Norris is convinced this three-pronged approach is already making a difference for the U of S.

“This is a really exciting time on our campus, and that’s present in conversations I’m having with faculty, students and others across campus. The U of S is going global,” Norris says.

With a foundational document and Integrated Plan giving authority and direction to the push for internationalization, Norris says he’s now seeing several colleges coming up with their own international plans and new international initiatives.

That, plus the initial work on protocol, student issues and research that Norris, Pushor and O’Brien are doing, are all hopeful signs – but Norris says there are big challenges, too.

“One is to co-ordinate our efforts across a dynamic campus.”
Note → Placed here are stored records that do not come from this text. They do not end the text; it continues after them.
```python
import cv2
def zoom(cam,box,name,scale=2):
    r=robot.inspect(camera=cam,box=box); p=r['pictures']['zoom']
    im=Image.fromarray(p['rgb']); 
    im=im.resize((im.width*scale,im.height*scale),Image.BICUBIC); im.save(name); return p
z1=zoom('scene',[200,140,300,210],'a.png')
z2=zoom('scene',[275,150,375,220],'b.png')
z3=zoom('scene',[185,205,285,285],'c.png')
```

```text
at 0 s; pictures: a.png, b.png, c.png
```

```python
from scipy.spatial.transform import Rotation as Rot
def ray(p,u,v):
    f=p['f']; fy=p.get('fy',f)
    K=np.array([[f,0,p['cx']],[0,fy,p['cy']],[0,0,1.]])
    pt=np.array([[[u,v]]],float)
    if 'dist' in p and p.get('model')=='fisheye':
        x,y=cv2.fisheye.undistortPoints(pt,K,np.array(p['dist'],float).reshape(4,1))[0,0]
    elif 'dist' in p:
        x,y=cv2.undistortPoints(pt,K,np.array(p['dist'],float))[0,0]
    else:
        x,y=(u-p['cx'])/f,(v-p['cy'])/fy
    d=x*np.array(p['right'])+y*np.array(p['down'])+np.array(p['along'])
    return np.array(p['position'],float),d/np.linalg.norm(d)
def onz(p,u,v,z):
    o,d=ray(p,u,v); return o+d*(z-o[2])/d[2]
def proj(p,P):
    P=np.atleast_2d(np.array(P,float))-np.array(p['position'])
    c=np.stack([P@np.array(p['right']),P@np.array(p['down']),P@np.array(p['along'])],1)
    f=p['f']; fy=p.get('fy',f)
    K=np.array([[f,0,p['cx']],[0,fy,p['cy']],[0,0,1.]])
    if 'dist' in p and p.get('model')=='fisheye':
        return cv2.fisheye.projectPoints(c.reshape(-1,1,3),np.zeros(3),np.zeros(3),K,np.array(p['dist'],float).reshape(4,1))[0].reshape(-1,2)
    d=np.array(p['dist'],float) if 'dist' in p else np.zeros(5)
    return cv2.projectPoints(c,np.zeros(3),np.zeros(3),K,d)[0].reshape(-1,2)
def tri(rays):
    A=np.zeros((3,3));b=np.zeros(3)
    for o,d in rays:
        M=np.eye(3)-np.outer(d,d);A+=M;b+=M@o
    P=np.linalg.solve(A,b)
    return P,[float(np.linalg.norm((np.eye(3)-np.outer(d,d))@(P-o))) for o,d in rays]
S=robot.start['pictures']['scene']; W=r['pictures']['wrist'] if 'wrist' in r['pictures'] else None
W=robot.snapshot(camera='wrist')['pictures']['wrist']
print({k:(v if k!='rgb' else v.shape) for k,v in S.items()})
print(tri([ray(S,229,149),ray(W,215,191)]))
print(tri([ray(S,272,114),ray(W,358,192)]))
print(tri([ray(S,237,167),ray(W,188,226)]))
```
Norris says he, Pushor and O’Brien keep the unique U of S points of excellence at the forefront when pursuing international contacts – things like Aboriginal programs, VIDO, the synchrotron, and even the beauty of the campus.

He has hosted or helped organized visits to campus by representatives of more than 25 countries in the past few months, and his goal is to develop relationships that will help U of S faculty, students and staff make beneficial international connections.

The University’s annual International Week will be Jan. 31–Feb. 4, with events including: A College of Medicine global health lunch-hour series; daily (11am-2pm) international food fair in the geology buffeteria; cultural displays in the Arts tunnel; an international movie night Feb. 1; an international research opportunities talk Feb. 2; and a campus folkfest Feb. 4.